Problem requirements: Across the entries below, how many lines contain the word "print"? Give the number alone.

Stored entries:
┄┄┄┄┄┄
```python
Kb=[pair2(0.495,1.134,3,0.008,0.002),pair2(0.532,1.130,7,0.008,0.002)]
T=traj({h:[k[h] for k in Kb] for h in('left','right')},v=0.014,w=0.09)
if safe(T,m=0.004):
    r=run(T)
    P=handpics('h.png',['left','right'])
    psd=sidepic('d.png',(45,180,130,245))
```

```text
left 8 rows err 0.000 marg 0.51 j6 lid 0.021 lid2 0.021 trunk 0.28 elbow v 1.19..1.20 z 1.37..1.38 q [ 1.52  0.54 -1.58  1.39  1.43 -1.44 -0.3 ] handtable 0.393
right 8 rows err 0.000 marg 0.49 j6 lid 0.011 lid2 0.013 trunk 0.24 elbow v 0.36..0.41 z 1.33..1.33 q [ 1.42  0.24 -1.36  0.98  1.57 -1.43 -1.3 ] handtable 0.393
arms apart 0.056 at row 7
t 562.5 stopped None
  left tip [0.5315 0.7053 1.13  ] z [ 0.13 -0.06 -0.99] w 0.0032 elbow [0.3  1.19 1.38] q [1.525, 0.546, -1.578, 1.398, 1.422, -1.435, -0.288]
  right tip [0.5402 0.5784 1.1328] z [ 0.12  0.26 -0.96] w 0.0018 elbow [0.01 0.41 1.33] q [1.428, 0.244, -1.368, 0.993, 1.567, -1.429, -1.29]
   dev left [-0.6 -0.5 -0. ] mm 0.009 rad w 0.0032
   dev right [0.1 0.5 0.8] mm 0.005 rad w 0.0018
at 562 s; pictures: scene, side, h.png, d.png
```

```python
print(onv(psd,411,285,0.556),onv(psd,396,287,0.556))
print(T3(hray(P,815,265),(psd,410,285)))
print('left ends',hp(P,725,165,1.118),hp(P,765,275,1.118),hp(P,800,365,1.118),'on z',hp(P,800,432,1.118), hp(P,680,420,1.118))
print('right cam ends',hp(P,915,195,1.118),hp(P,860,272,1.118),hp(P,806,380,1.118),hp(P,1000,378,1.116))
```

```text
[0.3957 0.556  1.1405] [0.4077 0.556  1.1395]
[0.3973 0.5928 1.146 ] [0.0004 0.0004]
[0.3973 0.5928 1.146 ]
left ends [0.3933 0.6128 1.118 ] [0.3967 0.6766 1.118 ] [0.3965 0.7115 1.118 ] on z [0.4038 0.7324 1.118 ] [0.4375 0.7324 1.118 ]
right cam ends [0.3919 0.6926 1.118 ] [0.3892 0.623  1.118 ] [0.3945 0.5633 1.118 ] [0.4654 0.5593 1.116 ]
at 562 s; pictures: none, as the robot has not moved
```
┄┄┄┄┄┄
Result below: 4